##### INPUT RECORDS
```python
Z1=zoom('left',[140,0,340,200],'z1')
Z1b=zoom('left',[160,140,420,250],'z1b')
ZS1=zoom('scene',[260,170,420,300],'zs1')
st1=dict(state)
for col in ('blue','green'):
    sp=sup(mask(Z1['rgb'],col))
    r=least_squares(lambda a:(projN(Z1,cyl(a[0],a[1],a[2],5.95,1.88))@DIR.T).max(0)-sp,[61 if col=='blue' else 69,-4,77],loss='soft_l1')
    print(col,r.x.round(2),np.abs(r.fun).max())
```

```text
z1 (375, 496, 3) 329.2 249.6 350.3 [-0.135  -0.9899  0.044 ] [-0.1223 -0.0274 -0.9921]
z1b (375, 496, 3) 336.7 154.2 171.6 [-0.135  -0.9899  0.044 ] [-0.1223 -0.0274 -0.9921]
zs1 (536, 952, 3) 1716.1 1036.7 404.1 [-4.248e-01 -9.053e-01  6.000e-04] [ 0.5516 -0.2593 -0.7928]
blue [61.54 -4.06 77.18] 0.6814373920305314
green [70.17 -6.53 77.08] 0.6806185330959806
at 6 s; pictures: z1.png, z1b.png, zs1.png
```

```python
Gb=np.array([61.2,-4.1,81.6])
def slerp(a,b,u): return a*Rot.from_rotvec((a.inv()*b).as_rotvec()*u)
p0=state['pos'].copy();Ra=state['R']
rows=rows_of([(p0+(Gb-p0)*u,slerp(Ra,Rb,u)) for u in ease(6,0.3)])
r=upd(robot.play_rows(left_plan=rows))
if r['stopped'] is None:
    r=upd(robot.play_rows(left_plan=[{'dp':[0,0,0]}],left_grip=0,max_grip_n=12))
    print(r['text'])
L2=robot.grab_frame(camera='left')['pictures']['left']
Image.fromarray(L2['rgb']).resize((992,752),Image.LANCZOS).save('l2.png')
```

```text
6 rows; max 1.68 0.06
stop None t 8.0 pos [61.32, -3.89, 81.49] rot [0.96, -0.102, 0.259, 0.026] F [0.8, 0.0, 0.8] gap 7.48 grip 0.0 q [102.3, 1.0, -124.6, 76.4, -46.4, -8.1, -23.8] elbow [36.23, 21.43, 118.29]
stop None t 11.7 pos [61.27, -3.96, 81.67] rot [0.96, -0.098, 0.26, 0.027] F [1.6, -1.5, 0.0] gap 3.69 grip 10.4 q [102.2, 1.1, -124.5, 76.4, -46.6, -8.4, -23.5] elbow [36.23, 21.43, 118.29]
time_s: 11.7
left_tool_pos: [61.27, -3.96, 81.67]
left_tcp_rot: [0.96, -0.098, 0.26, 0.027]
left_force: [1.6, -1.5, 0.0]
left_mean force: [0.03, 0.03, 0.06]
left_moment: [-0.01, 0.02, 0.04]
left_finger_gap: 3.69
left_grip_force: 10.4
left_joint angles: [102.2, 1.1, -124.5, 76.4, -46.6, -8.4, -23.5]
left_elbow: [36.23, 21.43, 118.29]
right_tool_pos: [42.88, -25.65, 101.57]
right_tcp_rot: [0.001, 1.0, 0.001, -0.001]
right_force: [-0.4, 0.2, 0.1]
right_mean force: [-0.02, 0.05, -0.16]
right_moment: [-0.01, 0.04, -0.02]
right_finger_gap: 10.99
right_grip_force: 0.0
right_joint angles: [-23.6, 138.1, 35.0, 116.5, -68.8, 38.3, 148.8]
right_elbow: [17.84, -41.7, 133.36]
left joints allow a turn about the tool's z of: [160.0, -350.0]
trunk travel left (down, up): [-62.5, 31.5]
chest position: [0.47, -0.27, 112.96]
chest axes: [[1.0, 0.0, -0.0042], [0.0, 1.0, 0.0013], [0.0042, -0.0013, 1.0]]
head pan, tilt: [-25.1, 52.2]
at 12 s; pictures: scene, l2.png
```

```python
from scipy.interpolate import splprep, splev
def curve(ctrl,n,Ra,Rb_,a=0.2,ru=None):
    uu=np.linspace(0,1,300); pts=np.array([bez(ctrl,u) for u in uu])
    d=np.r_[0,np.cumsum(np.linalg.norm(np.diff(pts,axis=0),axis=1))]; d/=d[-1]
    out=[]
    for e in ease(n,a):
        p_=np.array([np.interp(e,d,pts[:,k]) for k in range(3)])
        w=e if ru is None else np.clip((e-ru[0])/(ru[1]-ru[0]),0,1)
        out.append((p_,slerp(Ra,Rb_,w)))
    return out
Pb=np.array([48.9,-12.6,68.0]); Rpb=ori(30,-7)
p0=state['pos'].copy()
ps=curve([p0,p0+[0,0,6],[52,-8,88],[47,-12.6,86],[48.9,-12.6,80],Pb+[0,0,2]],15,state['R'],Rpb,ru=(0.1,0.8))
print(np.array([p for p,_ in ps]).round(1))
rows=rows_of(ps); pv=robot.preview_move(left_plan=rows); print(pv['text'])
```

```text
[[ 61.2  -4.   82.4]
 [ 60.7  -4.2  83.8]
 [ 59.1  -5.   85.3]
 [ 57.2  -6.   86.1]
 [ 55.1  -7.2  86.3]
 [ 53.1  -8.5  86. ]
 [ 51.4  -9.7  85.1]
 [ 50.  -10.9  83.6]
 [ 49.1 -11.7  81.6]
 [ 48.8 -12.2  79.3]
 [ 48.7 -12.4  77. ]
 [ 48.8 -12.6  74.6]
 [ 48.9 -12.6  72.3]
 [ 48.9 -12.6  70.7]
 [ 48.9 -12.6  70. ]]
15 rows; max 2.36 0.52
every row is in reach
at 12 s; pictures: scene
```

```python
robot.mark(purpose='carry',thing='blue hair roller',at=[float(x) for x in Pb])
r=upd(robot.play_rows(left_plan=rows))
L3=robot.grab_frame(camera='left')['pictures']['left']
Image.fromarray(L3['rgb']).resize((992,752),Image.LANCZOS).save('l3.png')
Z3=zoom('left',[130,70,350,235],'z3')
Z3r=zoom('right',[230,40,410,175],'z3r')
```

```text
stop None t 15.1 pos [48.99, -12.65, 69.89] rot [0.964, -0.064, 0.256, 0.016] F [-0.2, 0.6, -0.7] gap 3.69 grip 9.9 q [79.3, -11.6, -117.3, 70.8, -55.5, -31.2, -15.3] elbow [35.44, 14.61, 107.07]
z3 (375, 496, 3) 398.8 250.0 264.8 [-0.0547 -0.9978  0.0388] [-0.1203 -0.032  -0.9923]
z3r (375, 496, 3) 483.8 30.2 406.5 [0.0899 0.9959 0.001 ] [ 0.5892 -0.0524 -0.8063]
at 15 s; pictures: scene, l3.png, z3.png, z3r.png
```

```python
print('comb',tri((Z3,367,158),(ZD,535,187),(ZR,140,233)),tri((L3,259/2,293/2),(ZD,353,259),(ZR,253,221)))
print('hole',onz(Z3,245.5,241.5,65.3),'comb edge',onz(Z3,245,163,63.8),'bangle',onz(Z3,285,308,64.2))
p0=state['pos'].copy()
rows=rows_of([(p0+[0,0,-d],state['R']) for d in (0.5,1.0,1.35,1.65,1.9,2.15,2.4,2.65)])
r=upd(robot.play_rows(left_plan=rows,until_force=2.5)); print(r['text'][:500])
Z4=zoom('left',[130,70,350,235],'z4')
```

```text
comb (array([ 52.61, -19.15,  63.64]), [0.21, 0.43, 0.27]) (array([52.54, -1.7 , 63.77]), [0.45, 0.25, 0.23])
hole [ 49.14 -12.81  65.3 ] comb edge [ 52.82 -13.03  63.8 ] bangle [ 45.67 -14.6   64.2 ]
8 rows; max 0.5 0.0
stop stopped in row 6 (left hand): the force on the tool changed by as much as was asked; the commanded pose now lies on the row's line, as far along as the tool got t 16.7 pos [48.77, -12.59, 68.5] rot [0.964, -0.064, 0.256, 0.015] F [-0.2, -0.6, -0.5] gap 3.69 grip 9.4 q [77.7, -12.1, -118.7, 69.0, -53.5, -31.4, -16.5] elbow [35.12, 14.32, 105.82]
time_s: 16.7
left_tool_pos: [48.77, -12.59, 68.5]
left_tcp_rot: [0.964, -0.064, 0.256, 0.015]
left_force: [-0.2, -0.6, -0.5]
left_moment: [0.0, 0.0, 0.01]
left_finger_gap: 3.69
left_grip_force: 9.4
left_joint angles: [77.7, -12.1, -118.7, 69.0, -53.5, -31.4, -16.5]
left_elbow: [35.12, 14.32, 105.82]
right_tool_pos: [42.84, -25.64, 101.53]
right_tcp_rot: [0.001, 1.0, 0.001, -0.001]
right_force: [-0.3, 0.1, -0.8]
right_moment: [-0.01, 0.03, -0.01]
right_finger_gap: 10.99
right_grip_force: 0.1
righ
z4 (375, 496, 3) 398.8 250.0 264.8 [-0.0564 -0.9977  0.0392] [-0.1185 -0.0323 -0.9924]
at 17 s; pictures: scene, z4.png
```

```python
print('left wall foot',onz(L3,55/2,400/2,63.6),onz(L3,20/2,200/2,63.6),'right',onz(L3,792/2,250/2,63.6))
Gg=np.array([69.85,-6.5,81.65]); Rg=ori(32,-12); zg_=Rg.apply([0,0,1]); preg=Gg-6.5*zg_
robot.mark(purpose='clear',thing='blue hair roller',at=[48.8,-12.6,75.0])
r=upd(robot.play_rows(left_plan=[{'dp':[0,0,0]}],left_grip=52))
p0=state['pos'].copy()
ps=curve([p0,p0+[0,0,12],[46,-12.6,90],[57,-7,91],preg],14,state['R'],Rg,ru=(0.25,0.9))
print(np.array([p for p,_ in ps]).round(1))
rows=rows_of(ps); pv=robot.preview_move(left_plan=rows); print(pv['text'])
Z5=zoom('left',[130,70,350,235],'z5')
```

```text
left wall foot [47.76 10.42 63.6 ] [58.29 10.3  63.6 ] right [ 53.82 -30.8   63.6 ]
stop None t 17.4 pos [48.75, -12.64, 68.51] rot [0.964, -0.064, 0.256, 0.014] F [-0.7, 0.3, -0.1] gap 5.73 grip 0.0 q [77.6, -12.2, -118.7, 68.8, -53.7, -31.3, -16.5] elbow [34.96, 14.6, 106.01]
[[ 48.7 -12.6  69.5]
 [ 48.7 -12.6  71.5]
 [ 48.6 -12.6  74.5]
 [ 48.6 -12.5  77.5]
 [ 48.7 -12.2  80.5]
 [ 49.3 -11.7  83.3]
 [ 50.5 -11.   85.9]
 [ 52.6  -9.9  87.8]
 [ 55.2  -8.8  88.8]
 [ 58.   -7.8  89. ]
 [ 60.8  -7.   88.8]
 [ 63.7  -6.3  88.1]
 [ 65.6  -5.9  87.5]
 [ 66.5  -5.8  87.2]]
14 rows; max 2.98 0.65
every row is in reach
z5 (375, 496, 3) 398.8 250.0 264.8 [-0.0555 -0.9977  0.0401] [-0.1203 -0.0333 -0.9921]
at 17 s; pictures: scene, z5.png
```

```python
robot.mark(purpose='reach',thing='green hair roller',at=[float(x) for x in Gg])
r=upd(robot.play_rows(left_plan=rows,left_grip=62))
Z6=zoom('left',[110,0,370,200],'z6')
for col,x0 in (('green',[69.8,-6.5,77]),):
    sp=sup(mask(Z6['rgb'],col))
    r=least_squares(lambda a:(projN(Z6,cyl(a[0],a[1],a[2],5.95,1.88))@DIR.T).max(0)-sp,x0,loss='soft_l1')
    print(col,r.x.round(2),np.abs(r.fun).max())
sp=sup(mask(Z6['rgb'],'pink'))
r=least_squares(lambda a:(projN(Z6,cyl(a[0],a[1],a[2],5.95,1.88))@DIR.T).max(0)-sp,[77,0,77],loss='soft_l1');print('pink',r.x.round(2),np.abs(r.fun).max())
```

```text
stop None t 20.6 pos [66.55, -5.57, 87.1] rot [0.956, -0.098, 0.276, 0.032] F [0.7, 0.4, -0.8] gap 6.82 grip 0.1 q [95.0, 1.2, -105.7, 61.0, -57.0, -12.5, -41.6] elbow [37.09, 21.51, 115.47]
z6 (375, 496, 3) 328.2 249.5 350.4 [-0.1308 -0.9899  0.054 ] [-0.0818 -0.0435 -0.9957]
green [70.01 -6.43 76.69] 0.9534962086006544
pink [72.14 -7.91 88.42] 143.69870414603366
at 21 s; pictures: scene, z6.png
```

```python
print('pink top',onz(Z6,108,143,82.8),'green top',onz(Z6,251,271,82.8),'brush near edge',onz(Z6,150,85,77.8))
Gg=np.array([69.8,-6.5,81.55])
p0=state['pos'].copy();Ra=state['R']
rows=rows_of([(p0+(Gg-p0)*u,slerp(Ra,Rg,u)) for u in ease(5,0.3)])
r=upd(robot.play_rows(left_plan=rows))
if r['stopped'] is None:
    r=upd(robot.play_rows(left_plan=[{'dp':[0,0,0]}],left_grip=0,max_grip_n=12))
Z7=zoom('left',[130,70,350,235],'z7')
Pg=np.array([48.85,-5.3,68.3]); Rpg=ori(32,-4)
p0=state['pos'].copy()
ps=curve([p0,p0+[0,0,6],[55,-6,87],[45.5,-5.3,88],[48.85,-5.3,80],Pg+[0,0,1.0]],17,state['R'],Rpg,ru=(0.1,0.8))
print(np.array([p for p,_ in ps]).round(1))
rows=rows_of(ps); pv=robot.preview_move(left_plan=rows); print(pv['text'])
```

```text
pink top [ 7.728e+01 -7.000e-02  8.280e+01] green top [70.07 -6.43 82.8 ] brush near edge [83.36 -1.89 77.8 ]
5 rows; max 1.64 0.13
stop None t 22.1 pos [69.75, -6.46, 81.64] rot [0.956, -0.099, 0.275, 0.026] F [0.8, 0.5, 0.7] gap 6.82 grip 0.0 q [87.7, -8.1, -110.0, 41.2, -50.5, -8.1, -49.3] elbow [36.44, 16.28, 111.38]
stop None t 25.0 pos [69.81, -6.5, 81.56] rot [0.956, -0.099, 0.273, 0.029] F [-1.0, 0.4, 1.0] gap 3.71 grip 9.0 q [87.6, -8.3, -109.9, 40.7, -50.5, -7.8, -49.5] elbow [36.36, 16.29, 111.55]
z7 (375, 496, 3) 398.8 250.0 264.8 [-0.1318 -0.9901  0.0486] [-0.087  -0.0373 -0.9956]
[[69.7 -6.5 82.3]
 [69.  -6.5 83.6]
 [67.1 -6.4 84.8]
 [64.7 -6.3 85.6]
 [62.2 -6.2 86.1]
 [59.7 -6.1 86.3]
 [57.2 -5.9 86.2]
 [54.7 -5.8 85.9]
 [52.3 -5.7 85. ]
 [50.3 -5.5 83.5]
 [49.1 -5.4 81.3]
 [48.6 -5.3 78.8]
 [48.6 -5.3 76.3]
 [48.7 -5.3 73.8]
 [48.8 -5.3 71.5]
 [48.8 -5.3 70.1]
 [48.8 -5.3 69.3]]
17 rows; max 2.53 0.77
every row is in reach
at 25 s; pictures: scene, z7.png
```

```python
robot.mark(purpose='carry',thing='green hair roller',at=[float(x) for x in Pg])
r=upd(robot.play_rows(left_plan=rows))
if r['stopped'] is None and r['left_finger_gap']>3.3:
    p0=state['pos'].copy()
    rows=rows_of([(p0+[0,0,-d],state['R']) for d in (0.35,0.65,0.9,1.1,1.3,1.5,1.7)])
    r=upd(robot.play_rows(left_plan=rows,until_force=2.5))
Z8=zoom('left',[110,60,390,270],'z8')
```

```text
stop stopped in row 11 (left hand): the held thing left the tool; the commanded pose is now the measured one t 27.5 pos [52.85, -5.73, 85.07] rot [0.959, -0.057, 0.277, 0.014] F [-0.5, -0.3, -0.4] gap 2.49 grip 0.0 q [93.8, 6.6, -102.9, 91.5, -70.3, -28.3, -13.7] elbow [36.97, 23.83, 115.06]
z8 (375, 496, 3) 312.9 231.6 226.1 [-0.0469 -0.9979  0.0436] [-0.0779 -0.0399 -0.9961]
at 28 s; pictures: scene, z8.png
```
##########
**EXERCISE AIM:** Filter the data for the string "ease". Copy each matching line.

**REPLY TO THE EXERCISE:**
rows=rows_of([(p0+(Gb-p0)*u,slerp(Ra,Rb,u)) for u in ease(6,0.3)])
    for e in ease(n,a):
rows=rows_of([(p0+(Gg-p0)*u,slerp(Ra,Rg,u)) for u in ease(5,0.3)])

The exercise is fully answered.